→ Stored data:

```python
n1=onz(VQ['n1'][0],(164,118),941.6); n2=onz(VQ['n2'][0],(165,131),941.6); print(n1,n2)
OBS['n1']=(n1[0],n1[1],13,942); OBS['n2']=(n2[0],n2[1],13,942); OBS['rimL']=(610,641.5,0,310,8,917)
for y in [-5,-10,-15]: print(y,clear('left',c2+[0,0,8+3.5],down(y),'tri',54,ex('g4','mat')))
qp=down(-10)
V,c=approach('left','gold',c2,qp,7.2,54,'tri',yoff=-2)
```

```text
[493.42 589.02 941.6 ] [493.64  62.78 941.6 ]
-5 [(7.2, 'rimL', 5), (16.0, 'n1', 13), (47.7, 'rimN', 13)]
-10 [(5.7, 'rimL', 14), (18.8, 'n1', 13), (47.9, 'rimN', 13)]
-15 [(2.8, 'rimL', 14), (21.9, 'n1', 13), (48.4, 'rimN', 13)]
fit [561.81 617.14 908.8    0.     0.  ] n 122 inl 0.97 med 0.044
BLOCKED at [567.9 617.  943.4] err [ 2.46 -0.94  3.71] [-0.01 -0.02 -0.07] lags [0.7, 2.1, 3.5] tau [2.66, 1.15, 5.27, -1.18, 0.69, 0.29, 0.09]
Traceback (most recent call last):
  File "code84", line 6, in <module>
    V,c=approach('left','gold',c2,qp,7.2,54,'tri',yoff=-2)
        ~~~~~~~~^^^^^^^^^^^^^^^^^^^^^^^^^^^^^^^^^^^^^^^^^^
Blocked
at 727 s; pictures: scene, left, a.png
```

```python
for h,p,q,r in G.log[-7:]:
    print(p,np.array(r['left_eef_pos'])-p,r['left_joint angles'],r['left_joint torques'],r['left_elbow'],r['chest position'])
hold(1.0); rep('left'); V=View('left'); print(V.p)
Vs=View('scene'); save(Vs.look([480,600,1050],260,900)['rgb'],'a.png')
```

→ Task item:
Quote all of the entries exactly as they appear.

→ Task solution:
```python
n1=onz(VQ['n1'][0],(164,118),941.6); n2=onz(VQ['n2'][0],(165,131),941.6); print(n1,n2)
OBS['n1']=(n1[0],n1[1],13,942); OBS['n2']=(n2[0],n2[1],13,942); OBS['rimL']=(610,641.5,0,310,8,917)
for y in [-5,-10,-15]: print(y,clear('left',c2+[0,0,8+3.5],down(y),'tri',54,ex('g4','mat')))
qp=down(-10)
V,c=approach('left','gold',c2,qp,7.2,54,'tri',yoff=-2)
```

```text
[493.42 589.02 941.6 ] [493.64  62.78 941.6 ]
-5 [(7.2, 'rimL', 5), (16.0, 'n1', 13), (47.7, 'rimN', 13)]
-10 [(5.7, 'rimL', 14), (18.8, 'n1', 13), (47.9, 'rimN', 13)]
-15 [(2.8, 'rimL', 14), (21.9, 'n1', 13), (48.4, 'rimN', 13)]
fit [561.81 617.14 908.8    0.     0.  ] n 122 inl 0.97 med 0.044
BLOCKED at [567.9 617.  943.4] err [ 2.46 -0.94  3.71] [-0.01 -0.02 -0.07] lags [0.7, 2.1, 3.5] tau [2.66, 1.15, 5.27, -1.18, 0.69, 0.29, 0.09]
Traceback (most recent call last):
  File "code84", line 6, in <module>
    V,c=approach('left','gold',c2,qp,7.2,54,'tri',yoff=-2)
        ~~~~~~~~^^^^^^^^^^^^^^^^^^^^^^^^^^^^^^^^^^^^^^^^^^
Blocked
at 727 s; pictures: scene, left, a.png
```

```python
for h,p,q,r in G.log[-7:]:
    print(p,np.array(r['left_eef_pos'])-p,r['left_joint angles'],r['left_joint torques'],r['left_elbow'],r['chest position'])
hold(1.0); rep('left'); V=View('left'); print(V.p)
Vs=View('scene'); save(Vs.look([480,600,1050],260,900)['rgb'],'a.png')
```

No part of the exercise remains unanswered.